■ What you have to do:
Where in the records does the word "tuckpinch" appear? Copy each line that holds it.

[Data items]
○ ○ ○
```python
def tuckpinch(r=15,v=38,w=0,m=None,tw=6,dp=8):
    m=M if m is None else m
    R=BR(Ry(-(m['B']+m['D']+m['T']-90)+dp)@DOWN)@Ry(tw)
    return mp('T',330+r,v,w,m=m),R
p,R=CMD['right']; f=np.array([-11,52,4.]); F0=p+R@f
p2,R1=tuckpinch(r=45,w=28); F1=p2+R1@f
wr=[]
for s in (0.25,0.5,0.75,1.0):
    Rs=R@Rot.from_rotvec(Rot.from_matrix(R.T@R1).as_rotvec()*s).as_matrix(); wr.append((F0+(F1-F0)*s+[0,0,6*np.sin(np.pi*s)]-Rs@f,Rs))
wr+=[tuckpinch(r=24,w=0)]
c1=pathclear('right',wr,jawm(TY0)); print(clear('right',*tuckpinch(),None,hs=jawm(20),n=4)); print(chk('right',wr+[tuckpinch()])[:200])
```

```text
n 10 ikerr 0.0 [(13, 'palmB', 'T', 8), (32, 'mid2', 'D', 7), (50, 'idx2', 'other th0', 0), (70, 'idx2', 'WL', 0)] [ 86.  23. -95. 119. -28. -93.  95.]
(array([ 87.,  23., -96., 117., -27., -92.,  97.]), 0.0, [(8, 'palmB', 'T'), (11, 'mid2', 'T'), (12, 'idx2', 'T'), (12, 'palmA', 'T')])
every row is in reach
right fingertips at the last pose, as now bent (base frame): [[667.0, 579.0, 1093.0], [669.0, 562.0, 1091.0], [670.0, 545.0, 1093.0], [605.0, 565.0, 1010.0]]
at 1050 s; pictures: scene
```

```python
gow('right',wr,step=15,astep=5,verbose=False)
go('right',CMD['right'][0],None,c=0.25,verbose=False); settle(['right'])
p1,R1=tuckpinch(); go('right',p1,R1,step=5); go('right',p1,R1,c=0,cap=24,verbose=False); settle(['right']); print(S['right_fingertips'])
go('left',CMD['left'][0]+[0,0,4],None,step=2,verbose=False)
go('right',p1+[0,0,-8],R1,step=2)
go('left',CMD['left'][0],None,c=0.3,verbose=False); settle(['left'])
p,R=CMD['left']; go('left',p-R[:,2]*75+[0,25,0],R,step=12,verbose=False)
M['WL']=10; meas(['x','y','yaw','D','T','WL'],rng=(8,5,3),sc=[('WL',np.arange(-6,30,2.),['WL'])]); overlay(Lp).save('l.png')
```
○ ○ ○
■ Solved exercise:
def tuckpinch(r=15,v=38,w=0,m=None,tw=6,dp=8):
p2,R1=tuckpinch(r=45,w=28); F1=p2+R1@f
wr+=[tuckpinch(r=24,w=0)]
c1=pathclear('right',wr,jawm(TY0)); print(clear('right',*tuckpinch(),None,hs=jawm(20),n=4)); print(chk('right',wr+[tuckpinch()])[:200])
p1,R1=tuckpinch(); go('right',p1,R1,step=5); go('right',p1,R1,c=0,cap=24,verbose=False); settle(['right']); print(S['right_fingertips'])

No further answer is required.